Additionally, it made creators first-class citizens, giving them full-service support that included weekly content suggestion emails, 1-on-1 demos with TikTok’s staff, and live in-person events to create a community and encourage collaboration (an important aspect explained below). They even sent phone stands to keep their phones steady while recording.

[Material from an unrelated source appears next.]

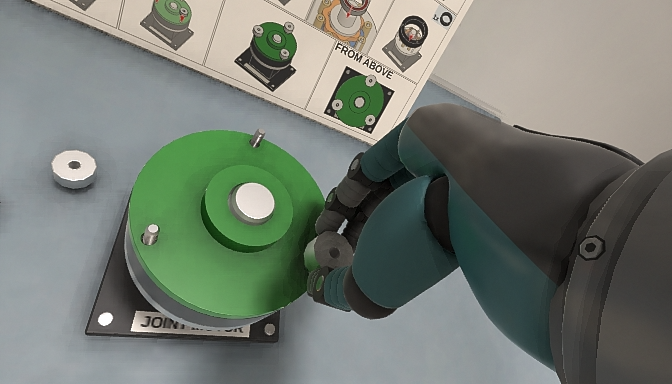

It went after each market's biggest social influencers, and quickly built them social capital on the app. In the early days, everyone on its operations teams was tasked with roping in influencers (and long-rumored to have found ways to pay them to post). ByteDance partnered with (paid) celebrities to seed Douyin with content in China. One early partnership was with Baidu-backed streaming service iQIYI, where Douyin curated audition videos for China’s first hip-hop talent show, growing DAU’s from 290k to 1.73m between April and July of 2017. A partnership on a Michael Kors catwalk event in mid-2017 led to another spurt of user growth. Its speculated both Douyin and TikTok ripped and re-uploaded popular videos from other platforms to seed themselves with interesting content (Kwai is likely guilty as well), however some believe these were independent creators growing an audience. Finally, buying Musical.ly for ~$1 billion allowed ByteDance to enter North America and Europe by acquiring all its users.

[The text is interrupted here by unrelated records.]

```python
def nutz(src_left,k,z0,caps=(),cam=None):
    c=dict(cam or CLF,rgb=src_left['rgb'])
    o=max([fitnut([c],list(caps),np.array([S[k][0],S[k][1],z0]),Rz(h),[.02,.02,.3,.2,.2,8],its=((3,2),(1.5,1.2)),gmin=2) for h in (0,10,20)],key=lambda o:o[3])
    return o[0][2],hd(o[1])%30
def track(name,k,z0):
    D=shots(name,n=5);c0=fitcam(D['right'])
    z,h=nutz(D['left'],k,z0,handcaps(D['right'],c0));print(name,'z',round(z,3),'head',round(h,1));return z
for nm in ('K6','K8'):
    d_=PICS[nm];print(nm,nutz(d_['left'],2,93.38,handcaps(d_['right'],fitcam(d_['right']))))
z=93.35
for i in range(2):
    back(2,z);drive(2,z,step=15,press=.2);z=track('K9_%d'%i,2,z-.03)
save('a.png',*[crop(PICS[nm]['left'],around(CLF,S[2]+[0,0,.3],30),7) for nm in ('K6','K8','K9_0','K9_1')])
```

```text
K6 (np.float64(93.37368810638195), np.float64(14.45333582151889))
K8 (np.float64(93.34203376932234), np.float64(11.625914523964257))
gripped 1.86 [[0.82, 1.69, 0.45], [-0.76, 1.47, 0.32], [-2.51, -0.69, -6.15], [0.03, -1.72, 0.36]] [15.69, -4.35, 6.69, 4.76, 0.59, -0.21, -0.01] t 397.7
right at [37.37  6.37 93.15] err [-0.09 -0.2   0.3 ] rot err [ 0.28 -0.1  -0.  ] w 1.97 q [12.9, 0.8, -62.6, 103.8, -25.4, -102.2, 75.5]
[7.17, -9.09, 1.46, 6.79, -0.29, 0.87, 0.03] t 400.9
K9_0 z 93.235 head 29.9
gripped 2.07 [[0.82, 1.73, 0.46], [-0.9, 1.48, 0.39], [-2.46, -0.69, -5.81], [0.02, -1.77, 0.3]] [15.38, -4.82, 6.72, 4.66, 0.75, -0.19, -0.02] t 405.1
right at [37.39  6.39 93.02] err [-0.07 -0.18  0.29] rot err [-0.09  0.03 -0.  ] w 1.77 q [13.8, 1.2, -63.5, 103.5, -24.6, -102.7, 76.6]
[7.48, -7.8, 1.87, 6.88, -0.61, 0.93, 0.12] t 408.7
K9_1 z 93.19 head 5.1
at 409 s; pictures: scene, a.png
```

Deliberate product decisions compounded this process. Extremely short videos, algorithmic discovery on the FYP, the muted importance of a follower graph, and constant traffic into the app via heavy marketing, cross-platform posting, promotion by influencers, and (eventually) habit allowed TikTok to deliberately control the allocation of social capital across the network to its most talented creators, both new or old, as new users poured into the app. Alex Zhu, Musical.ly founder and now Head of Product at TikTok, likens the process to creating a new country and giving a greenfield of opportunities to a new class of creators. Hyper fast user onboarding and no friend graph let it use the entirety of time spent in-app allocating this social capital. Casey Newton described this perfectly:
"In previous eras, most of the spoils went to the platform’s earliest adopters - mining value gets harder as the platform ages. TikTok, on the other hand, promotes all content regardless of who made it or how many followers [social capital] they have."
In business, superior distribution (reach with customers, users, etc) usually wins in the long run. A common way to beat a competitor with a distribution advantage is to build a better product that eventually surpasses their distribution. Despite fewer users, the product decisions above gave new TikTok creators instant distribution advantages over existing platforms. This was similar to when Instagram added Stories and gave creators instant distribution advantages over Snapchat. Creators with ~100k followers on Snapchat eventually switched to posting the same content for their ~1 million followers on Instagram. On TikTok, the best videos could instantly reach the entire user base.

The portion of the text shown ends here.